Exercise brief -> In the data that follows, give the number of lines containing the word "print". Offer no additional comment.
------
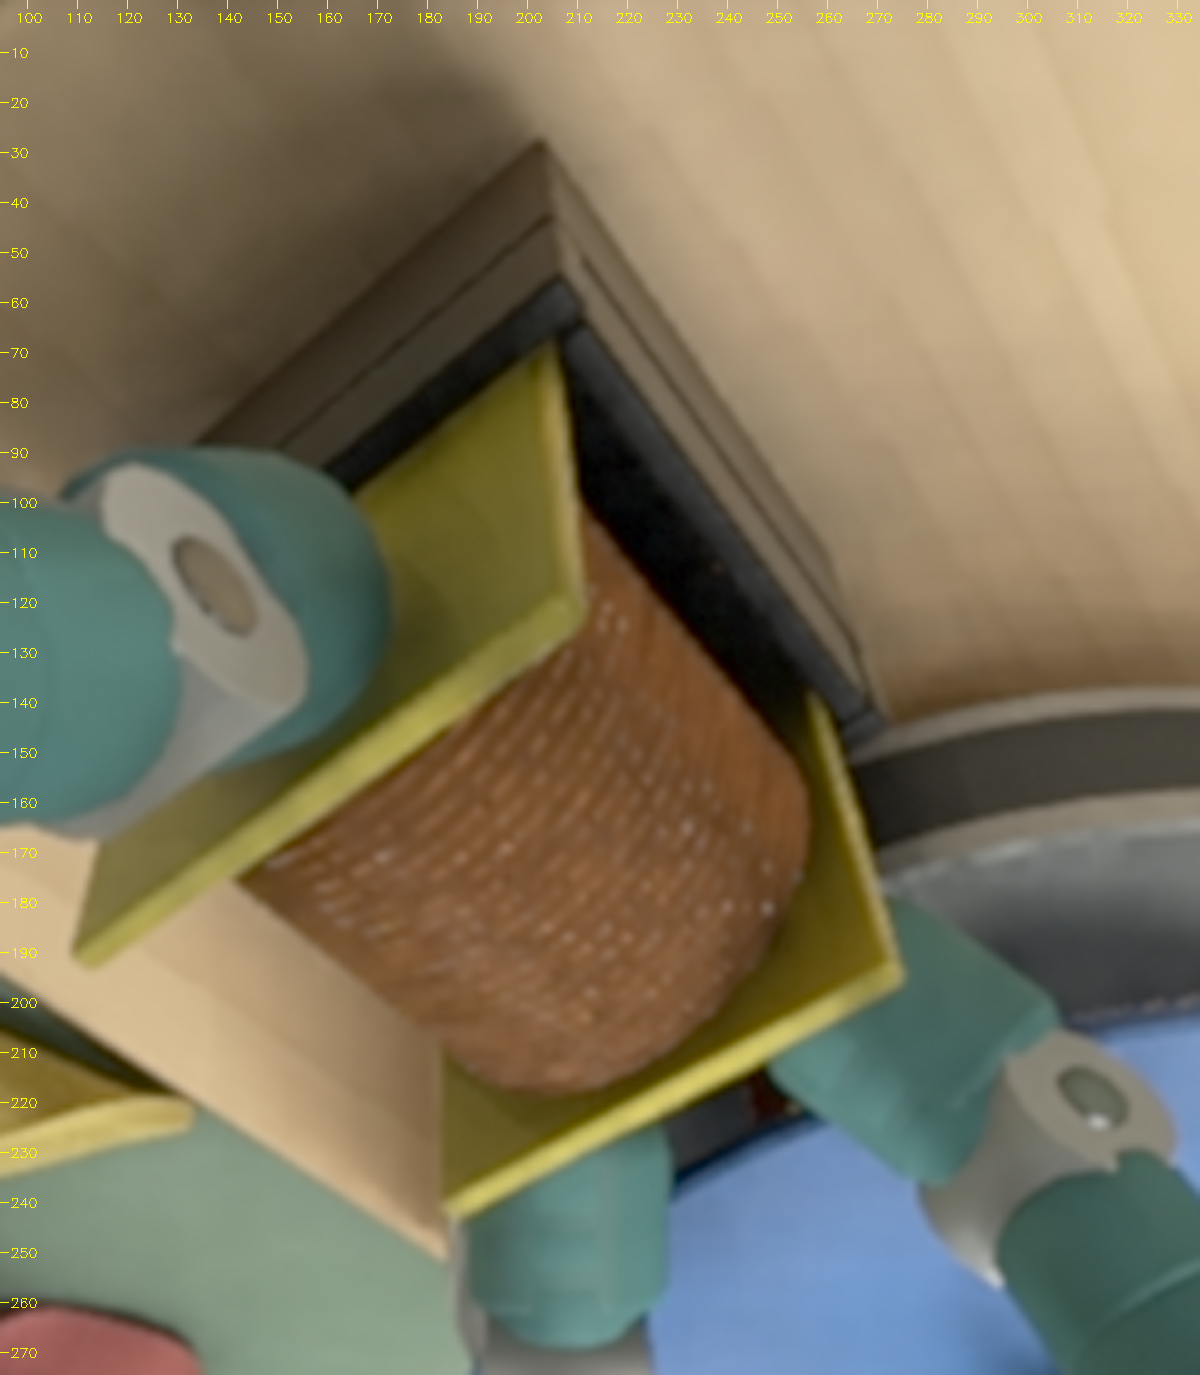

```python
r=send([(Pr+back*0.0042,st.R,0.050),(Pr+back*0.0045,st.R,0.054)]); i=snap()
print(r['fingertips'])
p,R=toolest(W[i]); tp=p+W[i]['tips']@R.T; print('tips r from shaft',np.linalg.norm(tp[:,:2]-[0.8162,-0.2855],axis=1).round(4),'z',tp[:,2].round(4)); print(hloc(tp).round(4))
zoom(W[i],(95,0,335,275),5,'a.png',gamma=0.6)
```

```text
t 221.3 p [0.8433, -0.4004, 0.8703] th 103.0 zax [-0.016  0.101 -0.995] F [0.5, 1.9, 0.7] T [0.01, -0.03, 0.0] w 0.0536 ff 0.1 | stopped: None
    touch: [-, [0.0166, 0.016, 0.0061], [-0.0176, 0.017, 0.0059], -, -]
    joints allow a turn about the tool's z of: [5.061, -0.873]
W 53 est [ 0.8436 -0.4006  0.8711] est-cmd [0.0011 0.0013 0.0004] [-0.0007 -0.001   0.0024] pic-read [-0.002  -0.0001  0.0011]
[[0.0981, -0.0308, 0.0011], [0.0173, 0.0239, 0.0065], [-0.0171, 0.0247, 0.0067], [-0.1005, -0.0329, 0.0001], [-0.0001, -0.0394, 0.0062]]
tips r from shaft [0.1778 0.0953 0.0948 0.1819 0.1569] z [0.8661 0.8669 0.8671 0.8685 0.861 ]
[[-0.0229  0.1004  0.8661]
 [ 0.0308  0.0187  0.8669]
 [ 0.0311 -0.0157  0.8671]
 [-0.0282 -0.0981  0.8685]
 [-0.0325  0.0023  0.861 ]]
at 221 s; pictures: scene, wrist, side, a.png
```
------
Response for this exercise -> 2